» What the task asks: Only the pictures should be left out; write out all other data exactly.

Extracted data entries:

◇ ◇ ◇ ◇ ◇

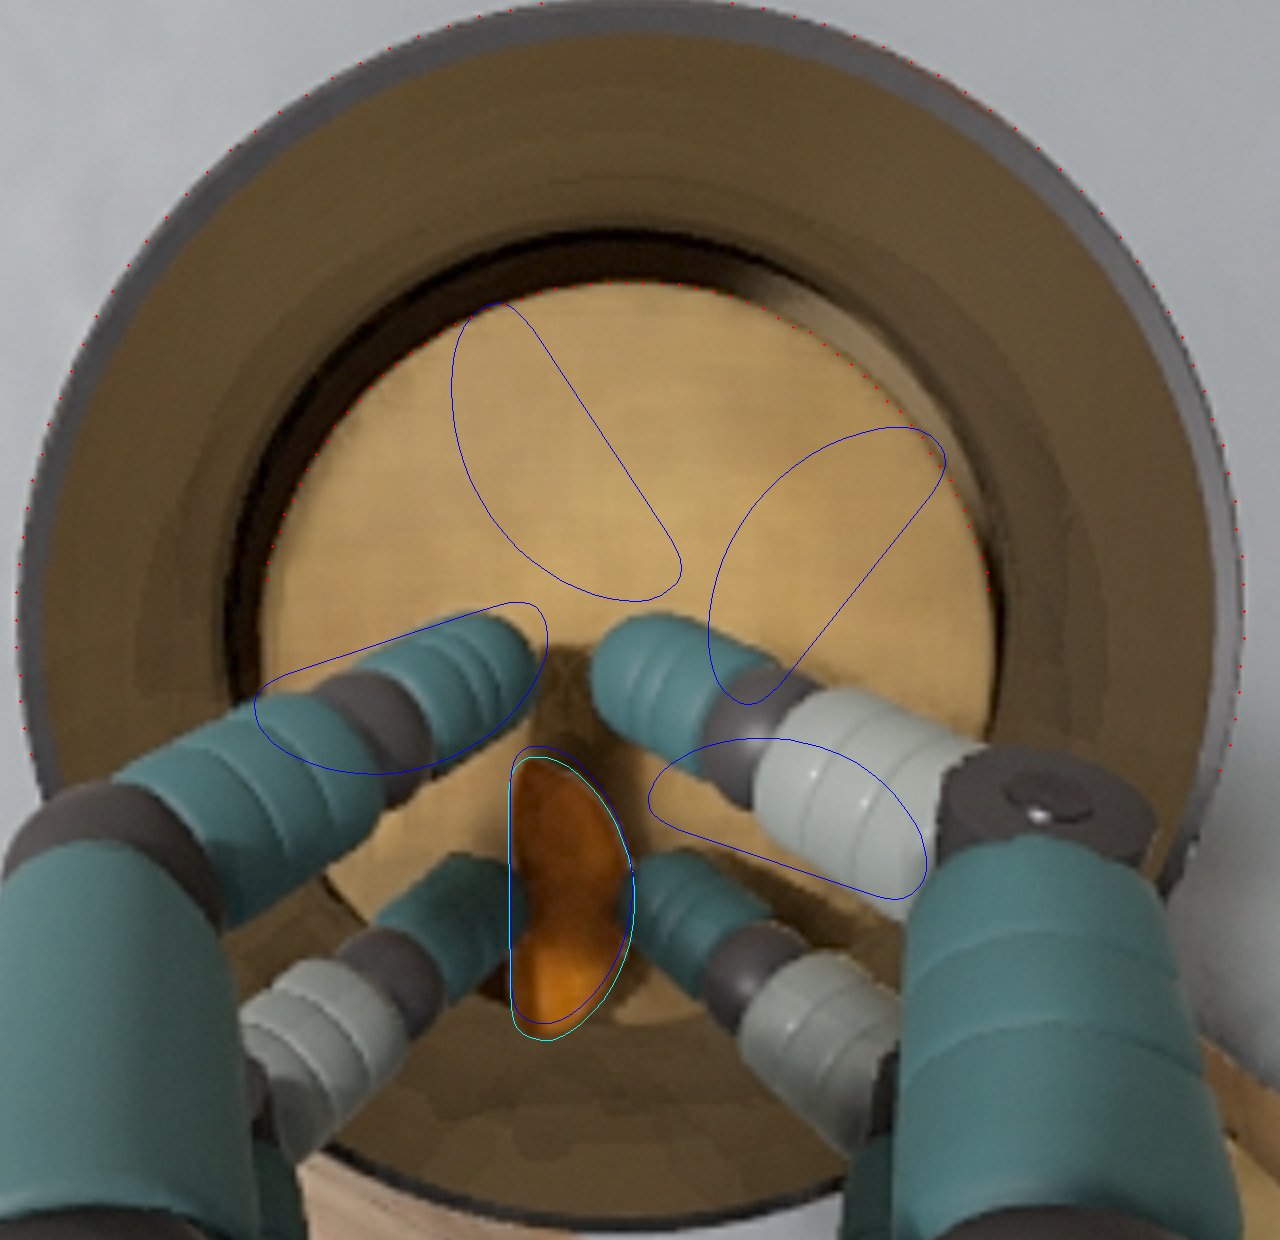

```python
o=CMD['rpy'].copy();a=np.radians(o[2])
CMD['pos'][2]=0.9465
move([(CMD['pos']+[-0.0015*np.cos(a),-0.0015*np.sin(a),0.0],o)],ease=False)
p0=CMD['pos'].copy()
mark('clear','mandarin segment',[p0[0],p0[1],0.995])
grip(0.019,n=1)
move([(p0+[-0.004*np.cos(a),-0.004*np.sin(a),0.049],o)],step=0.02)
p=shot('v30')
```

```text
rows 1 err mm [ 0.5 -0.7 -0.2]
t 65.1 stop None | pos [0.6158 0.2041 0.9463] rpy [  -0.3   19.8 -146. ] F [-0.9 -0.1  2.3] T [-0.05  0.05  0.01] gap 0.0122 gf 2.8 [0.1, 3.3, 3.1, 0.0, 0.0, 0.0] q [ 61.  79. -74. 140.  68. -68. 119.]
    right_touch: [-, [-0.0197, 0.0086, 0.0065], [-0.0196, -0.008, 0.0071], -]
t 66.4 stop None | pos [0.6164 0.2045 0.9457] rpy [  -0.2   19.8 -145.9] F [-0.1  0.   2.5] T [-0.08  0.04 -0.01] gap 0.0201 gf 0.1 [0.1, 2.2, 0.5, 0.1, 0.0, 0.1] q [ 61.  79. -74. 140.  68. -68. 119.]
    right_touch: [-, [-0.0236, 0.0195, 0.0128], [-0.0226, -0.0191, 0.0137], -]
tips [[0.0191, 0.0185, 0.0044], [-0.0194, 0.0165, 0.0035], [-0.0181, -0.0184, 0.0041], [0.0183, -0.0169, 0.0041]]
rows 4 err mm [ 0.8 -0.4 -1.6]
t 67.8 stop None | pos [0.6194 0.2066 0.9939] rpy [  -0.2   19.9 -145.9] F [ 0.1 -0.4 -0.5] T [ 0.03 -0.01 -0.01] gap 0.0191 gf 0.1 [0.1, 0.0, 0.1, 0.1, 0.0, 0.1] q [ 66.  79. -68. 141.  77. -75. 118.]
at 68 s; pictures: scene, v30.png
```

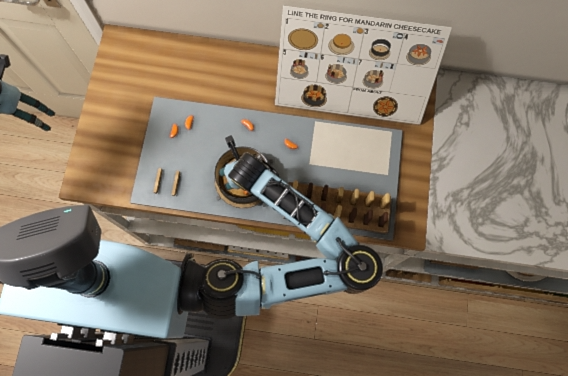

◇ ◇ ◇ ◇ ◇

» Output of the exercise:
```python
o=CMD['rpy'].copy();a=np.radians(o[2])
CMD['pos'][2]=0.9465
move([(CMD['pos']+[-0.0015*np.cos(a),-0.0015*np.sin(a),0.0],o)],ease=False)
p0=CMD['pos'].copy()
mark('clear','mandarin segment',[p0[0],p0[1],0.995])
grip(0.019,n=1)
move([(p0+[-0.004*np.cos(a),-0.004*np.sin(a),0.049],o)],step=0.02)
p=shot('v30')
```

```text
rows 1 err mm [ 0.5 -0.7 -0.2]
t 65.1 stop None | pos [0.6158 0.2041 0.9463] rpy [  -0.3   19.8 -146. ] F [-0.9 -0.1  2.3] T [-0.05  0.05  0.01] gap 0.0122 gf 2.8 [0.1, 3.3, 3.1, 0.0, 0.0, 0.0] q [ 61.  79. -74. 140.  68. -68. 119.]
    right_touch: [-, [-0.0197, 0.0086, 0.0065], [-0.0196, -0.008, 0.0071], -]
t 66.4 stop None | pos [0.6164 0.2045 0.9457] rpy [  -0.2   19.8 -145.9] F [-0.1  0.   2.5] T [-0.08  0.04 -0.01] gap 0.0201 gf 0.1 [0.1, 2.2, 0.5, 0.1, 0.0, 0.1] q [ 61.  79. -74. 140.  68. -68. 119.]
    right_touch: [-, [-0.0236, 0.0195, 0.0128], [-0.0226, -0.0191, 0.0137], -]
tips [[0.0191, 0.0185, 0.0044], [-0.0194, 0.0165, 0.0035], [-0.0181, -0.0184, 0.0041], [0.0183, -0.0169, 0.0041]]
rows 4 err mm [ 0.8 -0.4 -1.6]
t 67.8 stop None | pos [0.6194 0.2066 0.9939] rpy [  -0.2   19.9 -145.9] F [ 0.1 -0.4 -0.5] T [ 0.03 -0.01 -0.01] gap 0.0191 gf 0.1 [0.1, 0.0, 0.1, 0.1, 0.0, 0.1] q [ 66.  79. -68. 141.  77. -75. 118.]
at 68 s; pictures: scene, v30.png
```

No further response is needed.